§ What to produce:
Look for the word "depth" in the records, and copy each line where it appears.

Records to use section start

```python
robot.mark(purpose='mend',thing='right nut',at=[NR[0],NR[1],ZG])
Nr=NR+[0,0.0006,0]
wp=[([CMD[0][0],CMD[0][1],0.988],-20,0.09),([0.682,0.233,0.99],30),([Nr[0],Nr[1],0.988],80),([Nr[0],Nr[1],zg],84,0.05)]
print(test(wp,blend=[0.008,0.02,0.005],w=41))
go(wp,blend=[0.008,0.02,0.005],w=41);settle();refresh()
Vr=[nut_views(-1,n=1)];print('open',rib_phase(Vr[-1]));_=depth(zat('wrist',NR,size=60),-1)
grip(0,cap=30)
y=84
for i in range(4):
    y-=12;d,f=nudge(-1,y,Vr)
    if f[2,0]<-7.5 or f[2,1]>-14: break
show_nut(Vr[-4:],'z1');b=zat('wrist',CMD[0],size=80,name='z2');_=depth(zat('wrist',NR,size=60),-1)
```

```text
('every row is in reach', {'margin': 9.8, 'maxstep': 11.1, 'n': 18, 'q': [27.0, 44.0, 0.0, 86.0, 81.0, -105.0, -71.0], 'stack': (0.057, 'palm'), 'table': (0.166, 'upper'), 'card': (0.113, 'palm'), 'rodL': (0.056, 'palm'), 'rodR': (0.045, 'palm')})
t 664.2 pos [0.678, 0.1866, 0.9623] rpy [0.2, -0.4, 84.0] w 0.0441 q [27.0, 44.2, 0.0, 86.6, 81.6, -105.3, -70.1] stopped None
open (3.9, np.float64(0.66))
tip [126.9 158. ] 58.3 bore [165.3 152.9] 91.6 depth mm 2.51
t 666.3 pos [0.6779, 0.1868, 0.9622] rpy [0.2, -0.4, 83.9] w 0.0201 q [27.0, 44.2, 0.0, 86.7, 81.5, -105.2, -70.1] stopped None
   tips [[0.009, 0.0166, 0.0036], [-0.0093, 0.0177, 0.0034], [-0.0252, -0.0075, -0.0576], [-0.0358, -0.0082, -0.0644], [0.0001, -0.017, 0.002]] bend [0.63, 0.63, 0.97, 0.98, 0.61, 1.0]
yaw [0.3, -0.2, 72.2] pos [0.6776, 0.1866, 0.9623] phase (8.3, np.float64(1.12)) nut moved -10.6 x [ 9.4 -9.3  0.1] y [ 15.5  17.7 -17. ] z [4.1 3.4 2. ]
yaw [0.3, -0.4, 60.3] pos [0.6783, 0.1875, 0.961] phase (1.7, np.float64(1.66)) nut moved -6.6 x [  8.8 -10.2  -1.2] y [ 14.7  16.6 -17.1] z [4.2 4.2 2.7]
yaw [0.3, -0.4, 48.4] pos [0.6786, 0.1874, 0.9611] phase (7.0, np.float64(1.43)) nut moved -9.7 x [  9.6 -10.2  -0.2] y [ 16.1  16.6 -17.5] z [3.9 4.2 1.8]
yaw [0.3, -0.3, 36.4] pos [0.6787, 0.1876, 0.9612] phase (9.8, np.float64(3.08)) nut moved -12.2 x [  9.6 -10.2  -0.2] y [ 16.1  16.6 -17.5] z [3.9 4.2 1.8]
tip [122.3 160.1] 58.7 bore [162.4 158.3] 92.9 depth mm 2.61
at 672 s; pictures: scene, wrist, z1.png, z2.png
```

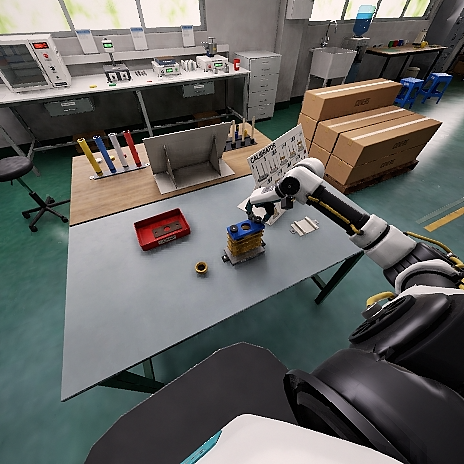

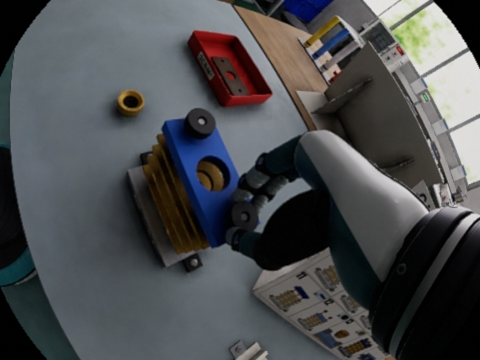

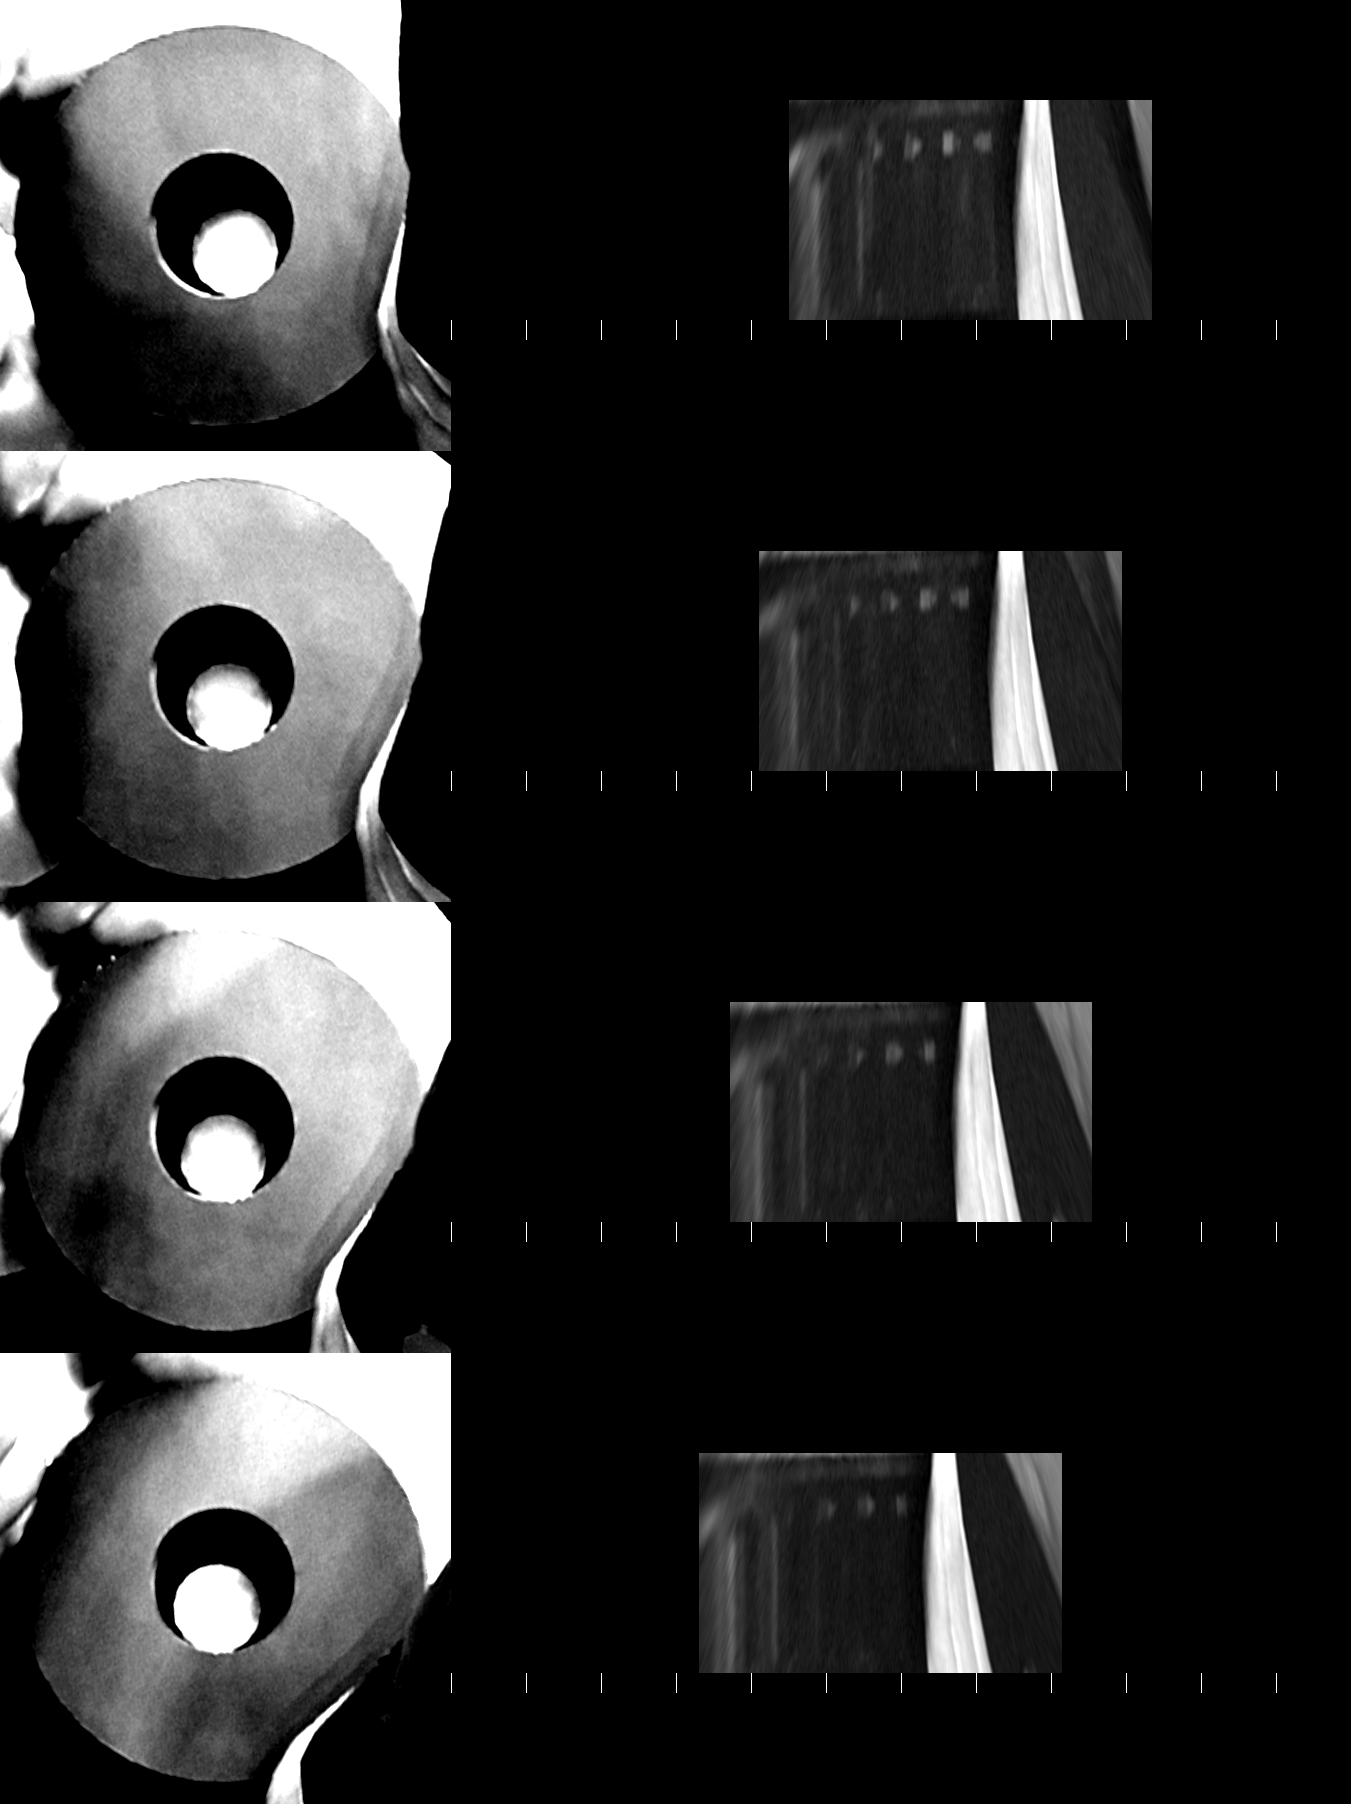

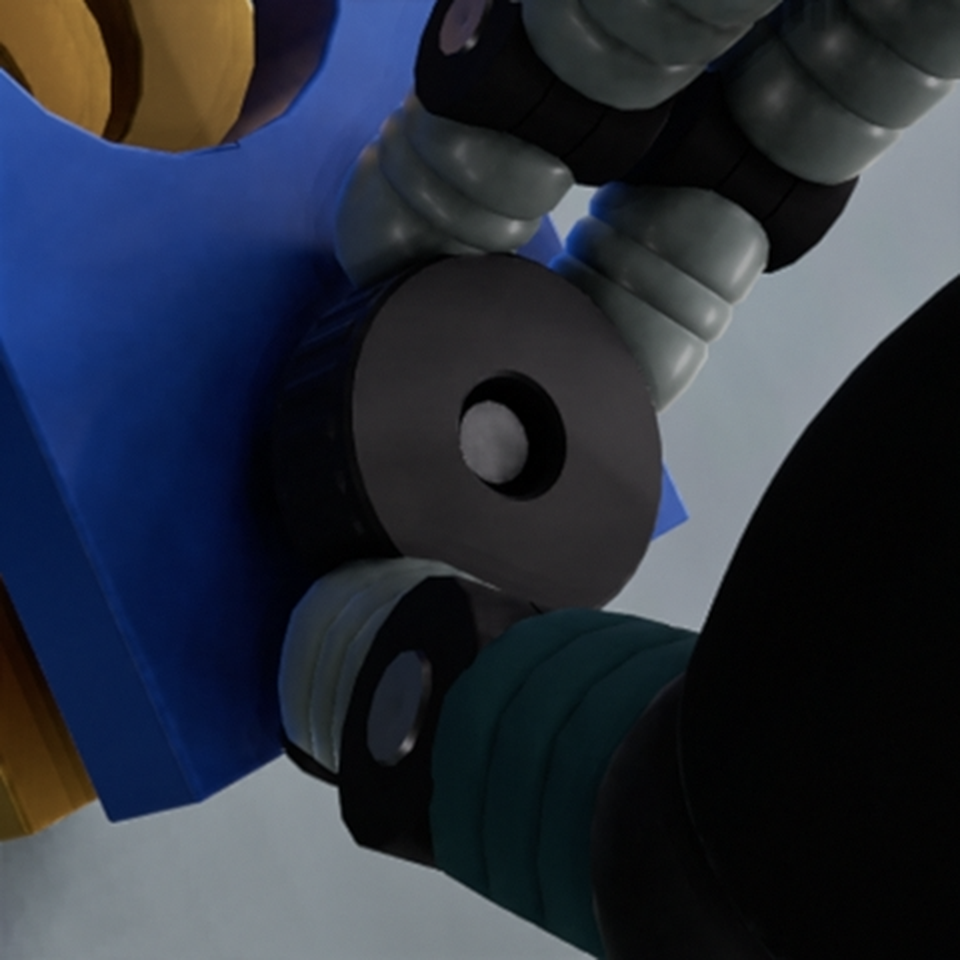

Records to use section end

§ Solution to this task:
Vr=[nut_views(-1,n=1)];print('open',rib_phase(Vr[-1]));_=depth(zat('wrist',NR,size=60),-1)
show_nut(Vr[-4:],'z1');b=zat('wrist',CMD[0],size=80,name='z2');_=depth(zat('wrist',NR,size=60),-1)
tip [126.9 158. ] 58.3 bore [165.3 152.9] 91.6 depth mm 2.51
tip [122.3 160.1] 58.7 bore [162.4 158.3] 92.9 depth mm 2.61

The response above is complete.